A second theme is the rise of regional desalination. SA’s Eyre Peninsula project, WA’s Onslow plant, the Dampier expansion in the Pilbara, and the proposed Lower Great Southern plant near Albany all show desal moving beyond capital-city drought planning into regional growth, mining-linked demand, groundwater substitution, and climate adaptation for smaller systems. (Housing and Urban Development)

Queensland is the other system to watch. Seqwater is progressing a business case to expand the Gold Coast Desalination Plant, and its program documents point to delivery of the expansion by 2030/31, alongside a longer-term major new water source. (Seqwater)

The industry’s main challenges

The first challenge remains cost and affordability. Desal plants are capital-intensive, and even when not heavily used they still carry fixed costs, maintenance requirements and energy exposure. That is one reason desal has often been politically contentious. (Water and catchments)

The second is energy. Reverse osmosis is proven and increasingly efficient, but it is still power-hungry relative to conventional surface water. Australian utilities are responding by pairing desal with renewable procurement and lower-emissions operating strategies, but the energy-water nexus remains central to project economics and public acceptance. (Western Australian Government)

The third is environmental and community acceptance. Intake and outfall design, brine dispersion, coastal amenity, marine ecology, construction impacts and visual footprint all matter. That is why newer projects such as Alkimos and Nanarup are being framed around lower-impact design, consultation and site selection. (Water Corporation)

A fourth challenge is integration with broader water portfolios. Desal is most valuable when it is part of a larger system that also includes dams, transfers, demand management, recycling and groundwater replenishment. Australia’s current planning increasingly treats desal as one element in a portfolio rather than a stand-alone answer. (Seqwater)

Outlook

The outlook for Australia’s desalination industry is strong. The country already has a mature base of large coastal assets, proven operating capability, and utilities that increasingly understand how to use desal flexibly.
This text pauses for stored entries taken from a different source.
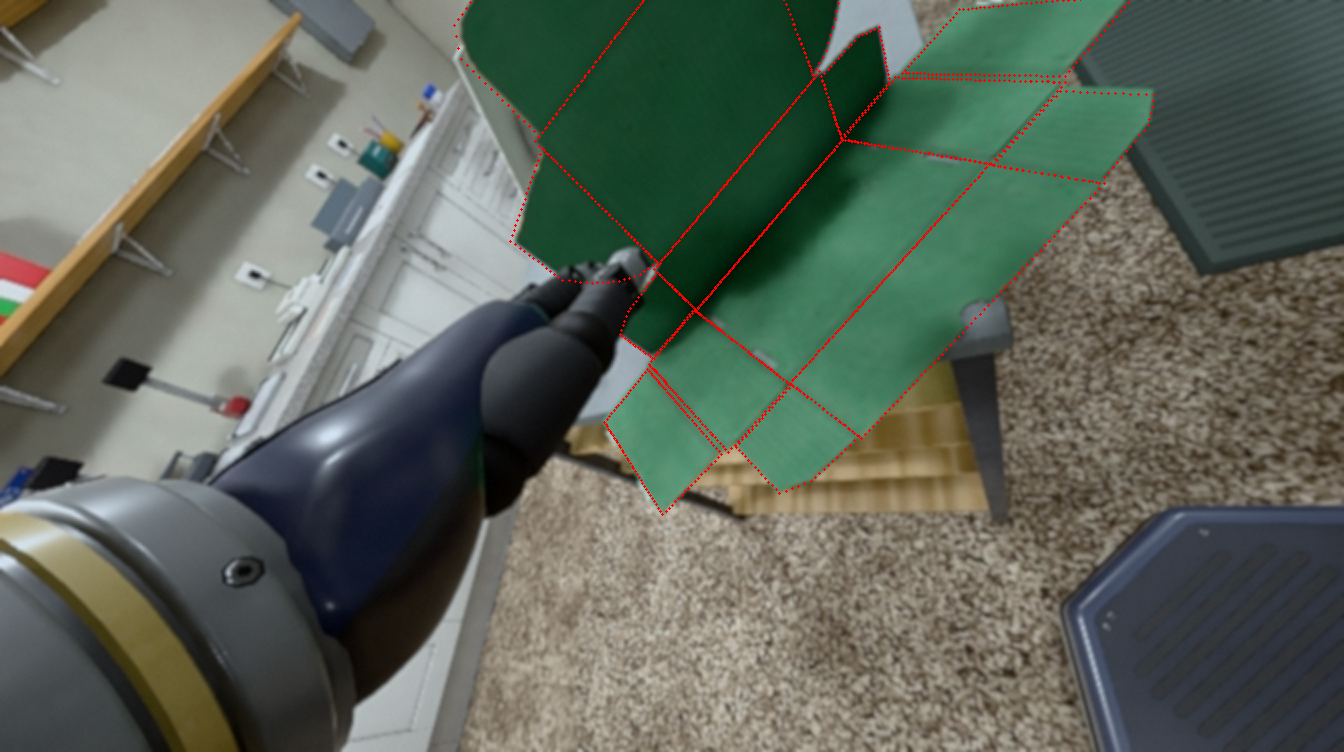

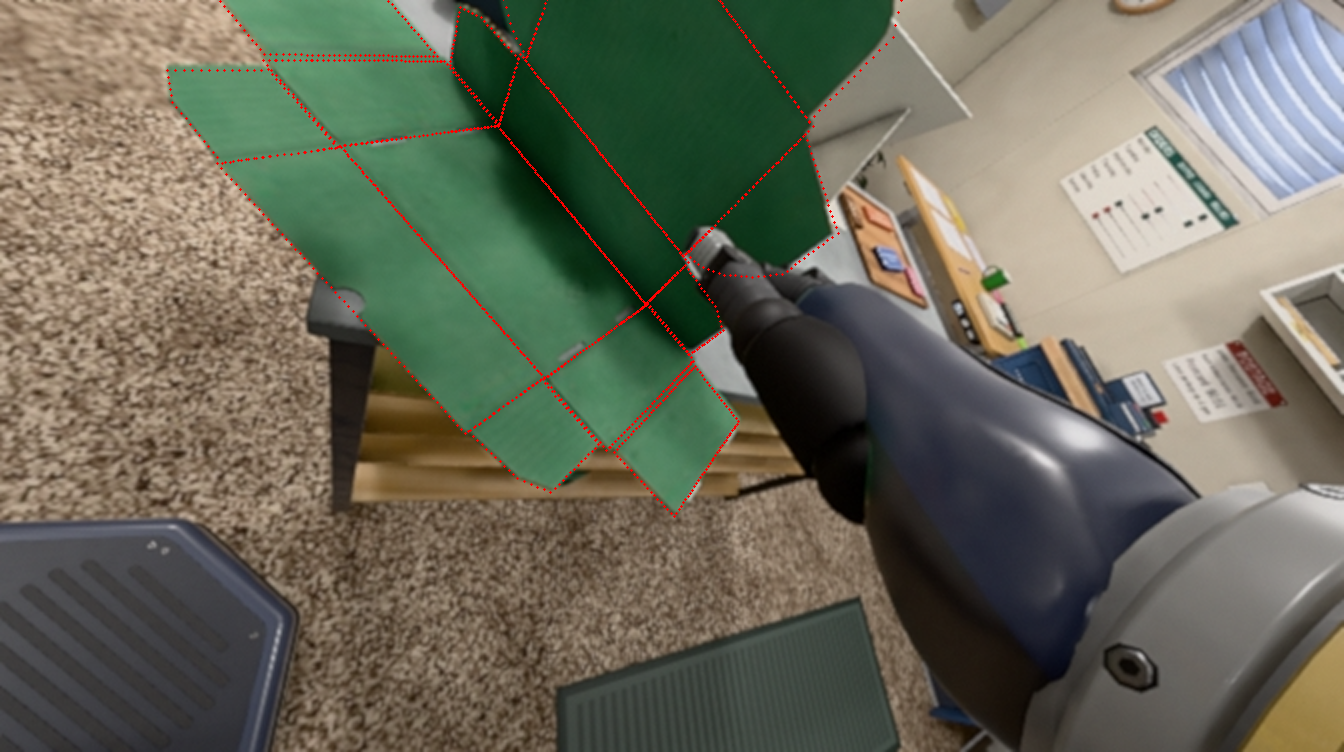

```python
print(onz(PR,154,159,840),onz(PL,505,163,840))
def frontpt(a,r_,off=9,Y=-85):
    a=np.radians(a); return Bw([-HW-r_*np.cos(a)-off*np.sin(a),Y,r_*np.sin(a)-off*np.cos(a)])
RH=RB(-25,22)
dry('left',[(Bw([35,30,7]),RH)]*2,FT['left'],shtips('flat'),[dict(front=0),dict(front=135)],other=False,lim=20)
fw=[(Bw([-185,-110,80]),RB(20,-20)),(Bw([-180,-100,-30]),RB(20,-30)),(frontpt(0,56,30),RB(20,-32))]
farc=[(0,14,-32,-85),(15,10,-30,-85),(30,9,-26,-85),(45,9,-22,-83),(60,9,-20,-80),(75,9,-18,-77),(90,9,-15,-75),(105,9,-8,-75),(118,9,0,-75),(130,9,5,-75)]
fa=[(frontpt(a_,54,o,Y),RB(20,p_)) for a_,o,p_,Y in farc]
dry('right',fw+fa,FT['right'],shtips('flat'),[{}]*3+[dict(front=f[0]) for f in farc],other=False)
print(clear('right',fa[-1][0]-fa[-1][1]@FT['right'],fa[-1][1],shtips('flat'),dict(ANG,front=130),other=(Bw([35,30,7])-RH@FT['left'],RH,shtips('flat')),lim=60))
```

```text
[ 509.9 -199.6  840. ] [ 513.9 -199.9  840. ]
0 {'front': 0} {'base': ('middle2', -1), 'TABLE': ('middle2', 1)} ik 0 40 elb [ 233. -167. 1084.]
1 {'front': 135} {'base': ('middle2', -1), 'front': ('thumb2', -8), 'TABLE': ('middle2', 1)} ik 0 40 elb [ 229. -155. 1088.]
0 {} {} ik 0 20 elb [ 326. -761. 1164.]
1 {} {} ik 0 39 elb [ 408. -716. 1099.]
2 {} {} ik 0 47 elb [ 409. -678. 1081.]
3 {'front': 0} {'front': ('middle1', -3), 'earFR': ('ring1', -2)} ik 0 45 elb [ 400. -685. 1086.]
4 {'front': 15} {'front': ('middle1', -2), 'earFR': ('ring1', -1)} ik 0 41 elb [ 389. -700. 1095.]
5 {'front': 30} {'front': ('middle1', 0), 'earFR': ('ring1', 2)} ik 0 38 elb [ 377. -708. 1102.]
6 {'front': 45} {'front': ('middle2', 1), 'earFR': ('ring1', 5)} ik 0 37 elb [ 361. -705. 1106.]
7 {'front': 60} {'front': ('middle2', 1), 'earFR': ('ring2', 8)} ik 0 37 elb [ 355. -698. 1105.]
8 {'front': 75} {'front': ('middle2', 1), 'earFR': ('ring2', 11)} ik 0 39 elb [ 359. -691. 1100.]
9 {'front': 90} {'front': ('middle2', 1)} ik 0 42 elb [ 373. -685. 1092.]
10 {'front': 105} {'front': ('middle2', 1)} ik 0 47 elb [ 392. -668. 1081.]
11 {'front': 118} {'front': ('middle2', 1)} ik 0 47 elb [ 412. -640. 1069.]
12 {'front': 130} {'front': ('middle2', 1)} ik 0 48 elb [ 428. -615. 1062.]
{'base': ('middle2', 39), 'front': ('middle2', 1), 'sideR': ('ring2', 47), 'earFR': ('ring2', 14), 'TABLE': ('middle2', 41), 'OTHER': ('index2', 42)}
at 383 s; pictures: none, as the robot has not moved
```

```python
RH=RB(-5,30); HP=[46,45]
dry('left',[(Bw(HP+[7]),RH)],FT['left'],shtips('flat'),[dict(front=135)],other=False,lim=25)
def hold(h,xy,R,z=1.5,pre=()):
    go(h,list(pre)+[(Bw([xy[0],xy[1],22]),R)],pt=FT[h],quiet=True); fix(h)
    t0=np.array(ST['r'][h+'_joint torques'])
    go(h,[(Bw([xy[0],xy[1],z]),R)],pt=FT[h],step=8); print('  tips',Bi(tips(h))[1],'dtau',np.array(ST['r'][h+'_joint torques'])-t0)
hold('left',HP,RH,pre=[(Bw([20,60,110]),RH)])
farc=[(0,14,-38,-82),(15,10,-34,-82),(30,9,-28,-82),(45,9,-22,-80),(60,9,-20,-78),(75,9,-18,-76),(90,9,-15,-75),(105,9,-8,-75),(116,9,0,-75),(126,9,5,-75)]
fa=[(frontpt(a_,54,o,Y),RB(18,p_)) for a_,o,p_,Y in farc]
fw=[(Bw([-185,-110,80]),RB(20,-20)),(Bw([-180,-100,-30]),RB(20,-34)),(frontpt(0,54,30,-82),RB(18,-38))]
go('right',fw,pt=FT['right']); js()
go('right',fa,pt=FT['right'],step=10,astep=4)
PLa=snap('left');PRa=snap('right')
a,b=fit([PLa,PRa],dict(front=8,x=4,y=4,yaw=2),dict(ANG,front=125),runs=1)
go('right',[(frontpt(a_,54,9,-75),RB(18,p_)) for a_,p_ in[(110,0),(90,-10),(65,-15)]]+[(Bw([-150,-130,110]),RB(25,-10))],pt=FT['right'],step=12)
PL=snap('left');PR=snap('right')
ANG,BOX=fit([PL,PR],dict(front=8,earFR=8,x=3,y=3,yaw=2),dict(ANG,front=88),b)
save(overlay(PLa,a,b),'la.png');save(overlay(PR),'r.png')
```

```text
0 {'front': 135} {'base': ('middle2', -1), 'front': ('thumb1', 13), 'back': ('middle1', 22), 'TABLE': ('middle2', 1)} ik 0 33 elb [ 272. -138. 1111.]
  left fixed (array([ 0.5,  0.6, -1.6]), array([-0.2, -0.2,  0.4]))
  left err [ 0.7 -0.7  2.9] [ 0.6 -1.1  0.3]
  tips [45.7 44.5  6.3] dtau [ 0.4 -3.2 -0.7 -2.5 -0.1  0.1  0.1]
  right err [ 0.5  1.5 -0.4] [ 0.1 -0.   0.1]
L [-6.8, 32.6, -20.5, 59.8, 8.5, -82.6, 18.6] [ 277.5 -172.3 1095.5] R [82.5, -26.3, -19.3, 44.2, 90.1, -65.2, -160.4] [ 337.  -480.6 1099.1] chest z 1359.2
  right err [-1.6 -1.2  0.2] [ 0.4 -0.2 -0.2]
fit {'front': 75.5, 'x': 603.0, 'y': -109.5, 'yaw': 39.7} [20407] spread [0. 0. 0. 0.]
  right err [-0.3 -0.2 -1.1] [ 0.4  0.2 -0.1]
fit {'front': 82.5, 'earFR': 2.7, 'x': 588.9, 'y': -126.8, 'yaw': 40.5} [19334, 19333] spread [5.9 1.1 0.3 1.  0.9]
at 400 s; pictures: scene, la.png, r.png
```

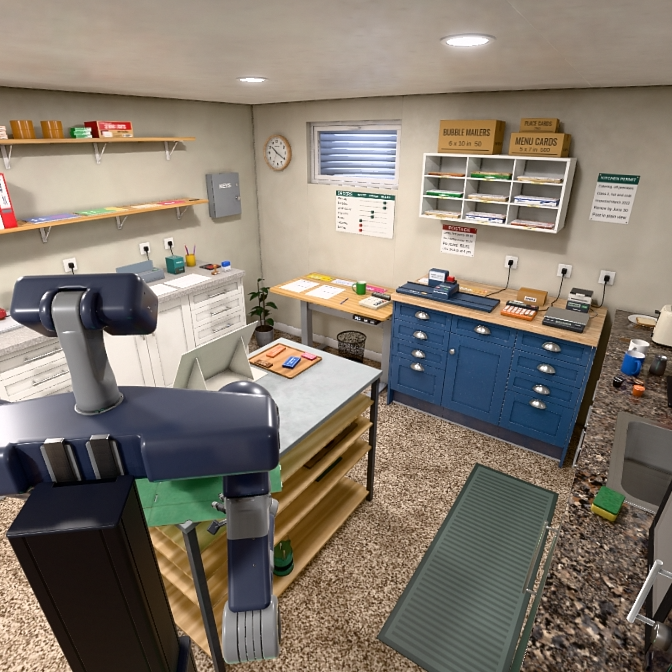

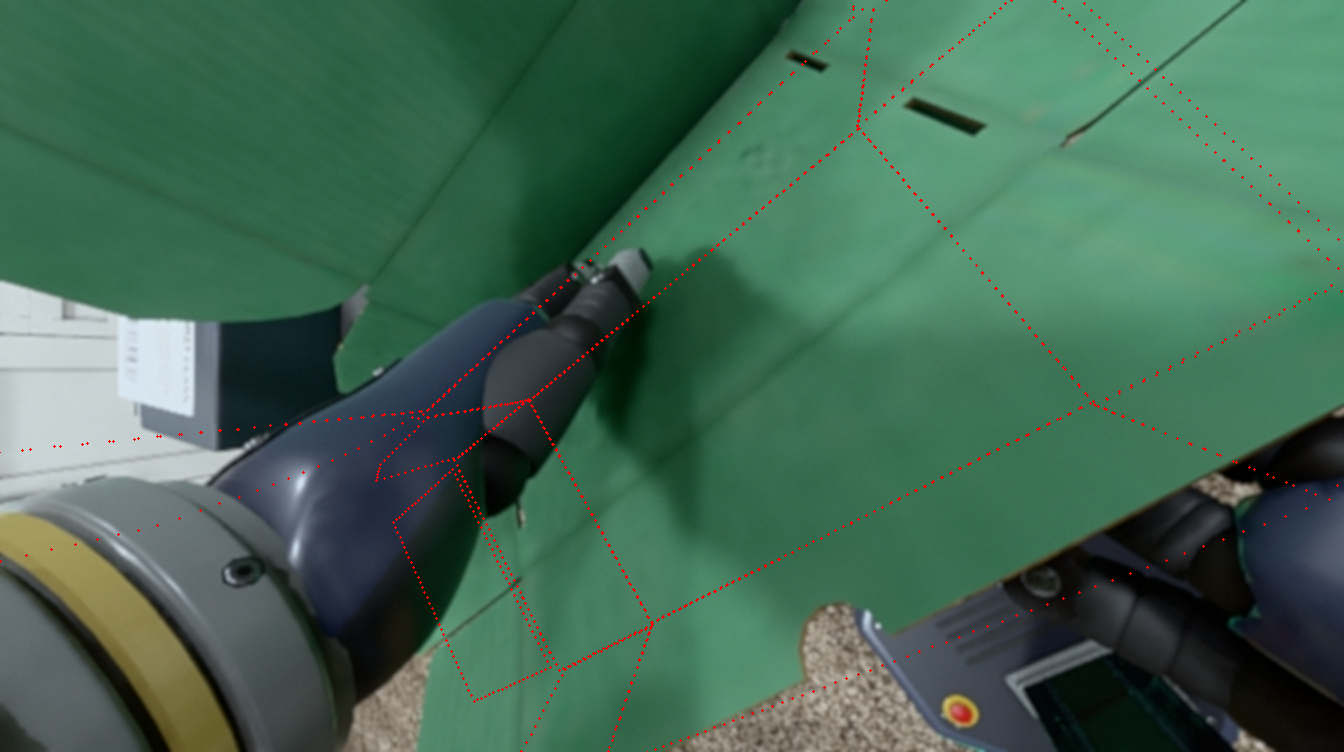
The next decade is likely to feature three trends: more base-load use in systems under chronic rainfall stress, especially WA; more targeted regional plants in exposed coastal communities and industrial corridors; and more portfolio integration with recycled water, groundwater replenishment and network planning. (Water Corporation)

The key commercial point is that desal is no longer just an emergency measure. In Australia, it is becoming a normal infrastructure class: expensive, energy-sensitive and politically visible, but increasingly indispensable.